As I said in my reply, there is no evidence whatever to suggest that the price of pig meal is in any disproportion in the western counties to the rest of the country. I would say that the increases which have undoubtedly come as a result of the better prices being paid for barley on the one hand and the increased wages for workers in the provender industry on the other, are more than compensated for by the recent increases in pig prices that have taken place.

Do I take it that the Minister completely disagrees with prominent members of his own party on the Mayo Committee of Agriculture and with me in this regard? It is well known that pig feeding is much more expensive in the west than in any other part of the country.

This is not so. If Deputy O'Hara would inquire from the leading provender firms in the west of Ireland what their current prices are and then find out the current price in the rest of the country he will discover that what I say is correct, that there has been no disproportionate increase in the price of pig feeding in the western counties at all in recent times.

While there may not have been a disproportionate increase, would the Minister not agree that the inclusion of barley, to which he referred, and which is subsidised in freight in pig meal is only about 50 per cent and all the other ingredients have got to be brought by lorry or some other means to the west at great expense and this does, while there may not have been a disproportionate increase, indicate a higher price for pig meal in the west than anywhere else?

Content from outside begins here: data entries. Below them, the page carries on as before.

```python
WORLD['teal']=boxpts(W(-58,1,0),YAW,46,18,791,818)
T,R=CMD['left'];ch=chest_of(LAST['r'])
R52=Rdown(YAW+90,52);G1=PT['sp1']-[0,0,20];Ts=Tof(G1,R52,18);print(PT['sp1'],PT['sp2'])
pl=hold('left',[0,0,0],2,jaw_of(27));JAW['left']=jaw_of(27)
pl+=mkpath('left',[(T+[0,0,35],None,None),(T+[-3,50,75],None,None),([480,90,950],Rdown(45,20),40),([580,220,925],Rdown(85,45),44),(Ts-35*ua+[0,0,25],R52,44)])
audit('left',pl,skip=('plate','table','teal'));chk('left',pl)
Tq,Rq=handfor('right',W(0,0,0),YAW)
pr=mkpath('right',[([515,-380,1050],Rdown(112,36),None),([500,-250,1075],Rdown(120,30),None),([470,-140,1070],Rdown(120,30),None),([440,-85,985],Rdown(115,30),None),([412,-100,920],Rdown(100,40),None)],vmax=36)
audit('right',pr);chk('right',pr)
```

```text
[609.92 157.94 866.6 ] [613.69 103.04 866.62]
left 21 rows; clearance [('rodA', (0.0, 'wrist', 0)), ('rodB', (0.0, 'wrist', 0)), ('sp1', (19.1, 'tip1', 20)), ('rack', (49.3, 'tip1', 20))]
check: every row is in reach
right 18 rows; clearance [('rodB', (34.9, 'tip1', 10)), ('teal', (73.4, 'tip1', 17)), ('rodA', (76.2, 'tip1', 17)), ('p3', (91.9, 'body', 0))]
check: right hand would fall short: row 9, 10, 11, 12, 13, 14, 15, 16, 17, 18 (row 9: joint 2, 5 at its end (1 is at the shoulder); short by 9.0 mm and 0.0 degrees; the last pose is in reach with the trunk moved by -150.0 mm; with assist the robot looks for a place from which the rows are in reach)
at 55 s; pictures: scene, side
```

I cannot go into the technicalities of the proportion of high starch ingredients in pig fattening meal. I know it varies considerably. I also know that the protein content, a large quantity of which is home produced, has to be brought by the provender miller for blending purposes. All these are constant in the manufacture of provender and do not in any way bear out the case made by Deputy O'Hara, which, as I understand it, is that there has been a disproportionate increase in the price of pig fattening meal in the western counties. This simply is not so.

The higher price of pig meal is constant.